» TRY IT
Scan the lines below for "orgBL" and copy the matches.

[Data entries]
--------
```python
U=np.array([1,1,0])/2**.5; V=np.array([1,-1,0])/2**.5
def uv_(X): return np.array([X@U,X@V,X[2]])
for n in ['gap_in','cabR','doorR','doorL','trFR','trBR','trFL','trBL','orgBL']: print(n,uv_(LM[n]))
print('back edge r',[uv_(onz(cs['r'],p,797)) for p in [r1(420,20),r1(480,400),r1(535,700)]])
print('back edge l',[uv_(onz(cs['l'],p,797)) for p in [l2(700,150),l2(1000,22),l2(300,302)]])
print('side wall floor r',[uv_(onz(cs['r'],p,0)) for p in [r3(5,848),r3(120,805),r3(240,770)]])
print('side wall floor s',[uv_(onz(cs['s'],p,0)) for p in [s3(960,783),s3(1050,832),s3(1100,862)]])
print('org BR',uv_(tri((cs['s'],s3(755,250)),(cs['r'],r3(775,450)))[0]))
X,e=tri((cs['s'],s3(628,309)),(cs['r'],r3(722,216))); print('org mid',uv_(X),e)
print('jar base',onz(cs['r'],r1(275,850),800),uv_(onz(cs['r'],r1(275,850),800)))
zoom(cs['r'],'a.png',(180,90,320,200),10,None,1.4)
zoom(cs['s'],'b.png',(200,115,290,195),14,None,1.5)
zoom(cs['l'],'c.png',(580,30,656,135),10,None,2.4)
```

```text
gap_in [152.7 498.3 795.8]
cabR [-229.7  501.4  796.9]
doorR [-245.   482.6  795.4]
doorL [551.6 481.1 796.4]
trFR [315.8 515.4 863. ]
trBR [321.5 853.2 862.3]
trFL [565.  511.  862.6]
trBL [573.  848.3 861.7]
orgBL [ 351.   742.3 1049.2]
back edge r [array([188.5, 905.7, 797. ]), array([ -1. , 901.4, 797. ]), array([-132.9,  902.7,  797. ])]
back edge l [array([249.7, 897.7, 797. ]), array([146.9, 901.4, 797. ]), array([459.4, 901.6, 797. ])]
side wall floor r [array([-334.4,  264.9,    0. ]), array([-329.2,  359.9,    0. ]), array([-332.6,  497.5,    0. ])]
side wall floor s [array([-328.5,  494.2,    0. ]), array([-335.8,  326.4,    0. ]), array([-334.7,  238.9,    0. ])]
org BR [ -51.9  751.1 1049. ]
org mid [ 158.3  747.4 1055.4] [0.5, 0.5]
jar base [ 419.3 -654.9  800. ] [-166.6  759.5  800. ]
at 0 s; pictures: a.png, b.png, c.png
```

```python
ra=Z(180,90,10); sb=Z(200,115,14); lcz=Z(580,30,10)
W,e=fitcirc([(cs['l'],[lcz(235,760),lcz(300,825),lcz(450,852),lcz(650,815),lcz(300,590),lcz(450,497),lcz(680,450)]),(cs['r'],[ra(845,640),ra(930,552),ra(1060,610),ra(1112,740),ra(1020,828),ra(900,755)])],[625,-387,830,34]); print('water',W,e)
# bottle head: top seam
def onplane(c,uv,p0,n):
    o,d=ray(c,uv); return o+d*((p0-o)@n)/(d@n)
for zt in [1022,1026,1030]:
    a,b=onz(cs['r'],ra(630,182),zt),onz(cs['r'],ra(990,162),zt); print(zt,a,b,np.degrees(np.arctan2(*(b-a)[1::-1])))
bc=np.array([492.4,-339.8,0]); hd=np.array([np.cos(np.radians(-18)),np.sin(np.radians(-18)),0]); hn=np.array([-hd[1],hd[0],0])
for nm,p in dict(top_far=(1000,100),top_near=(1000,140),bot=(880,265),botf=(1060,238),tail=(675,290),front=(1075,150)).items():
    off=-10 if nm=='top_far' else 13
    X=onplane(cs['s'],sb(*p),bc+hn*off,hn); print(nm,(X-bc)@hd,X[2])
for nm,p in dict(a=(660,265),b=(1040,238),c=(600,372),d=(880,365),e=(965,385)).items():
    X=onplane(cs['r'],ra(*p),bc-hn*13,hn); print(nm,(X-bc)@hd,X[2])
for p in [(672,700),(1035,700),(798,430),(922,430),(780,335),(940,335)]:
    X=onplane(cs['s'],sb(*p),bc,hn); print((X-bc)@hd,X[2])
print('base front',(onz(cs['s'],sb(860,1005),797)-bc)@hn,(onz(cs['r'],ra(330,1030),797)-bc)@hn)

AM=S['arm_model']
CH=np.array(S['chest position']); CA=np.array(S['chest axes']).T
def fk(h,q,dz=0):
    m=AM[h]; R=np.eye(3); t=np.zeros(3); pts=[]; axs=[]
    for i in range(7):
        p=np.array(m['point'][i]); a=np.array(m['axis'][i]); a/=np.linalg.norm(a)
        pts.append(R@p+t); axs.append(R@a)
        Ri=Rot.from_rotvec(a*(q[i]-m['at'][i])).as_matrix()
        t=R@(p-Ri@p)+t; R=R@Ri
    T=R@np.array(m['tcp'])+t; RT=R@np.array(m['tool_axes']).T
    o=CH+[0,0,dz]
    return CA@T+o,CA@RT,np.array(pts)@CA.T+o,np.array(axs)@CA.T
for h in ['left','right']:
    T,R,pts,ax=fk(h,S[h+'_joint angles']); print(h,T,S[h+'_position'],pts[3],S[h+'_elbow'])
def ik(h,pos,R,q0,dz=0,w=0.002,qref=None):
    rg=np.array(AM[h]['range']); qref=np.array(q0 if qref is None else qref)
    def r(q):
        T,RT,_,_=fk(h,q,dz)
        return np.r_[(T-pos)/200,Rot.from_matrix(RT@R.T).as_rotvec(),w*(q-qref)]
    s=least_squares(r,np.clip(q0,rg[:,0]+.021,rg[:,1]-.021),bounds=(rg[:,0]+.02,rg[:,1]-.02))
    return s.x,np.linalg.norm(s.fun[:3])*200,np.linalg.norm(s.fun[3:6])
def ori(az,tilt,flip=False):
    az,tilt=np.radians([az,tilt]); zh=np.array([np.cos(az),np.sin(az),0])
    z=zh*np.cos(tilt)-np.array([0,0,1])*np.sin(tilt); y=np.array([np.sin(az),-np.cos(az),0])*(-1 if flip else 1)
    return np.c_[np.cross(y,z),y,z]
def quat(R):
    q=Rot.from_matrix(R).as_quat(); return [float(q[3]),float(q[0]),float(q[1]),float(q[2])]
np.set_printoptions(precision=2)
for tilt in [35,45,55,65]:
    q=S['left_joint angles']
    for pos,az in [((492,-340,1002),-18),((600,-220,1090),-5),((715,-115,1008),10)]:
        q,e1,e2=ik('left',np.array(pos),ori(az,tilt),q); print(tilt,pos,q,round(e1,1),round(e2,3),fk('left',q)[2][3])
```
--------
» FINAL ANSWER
for n in ['gap_in','cabR','doorR','doorL','trFR','trBR','trFL','trBL','orgBL']: print(n,uv_(LM[n]))
orgBL [ 351.   742.3 1049.2]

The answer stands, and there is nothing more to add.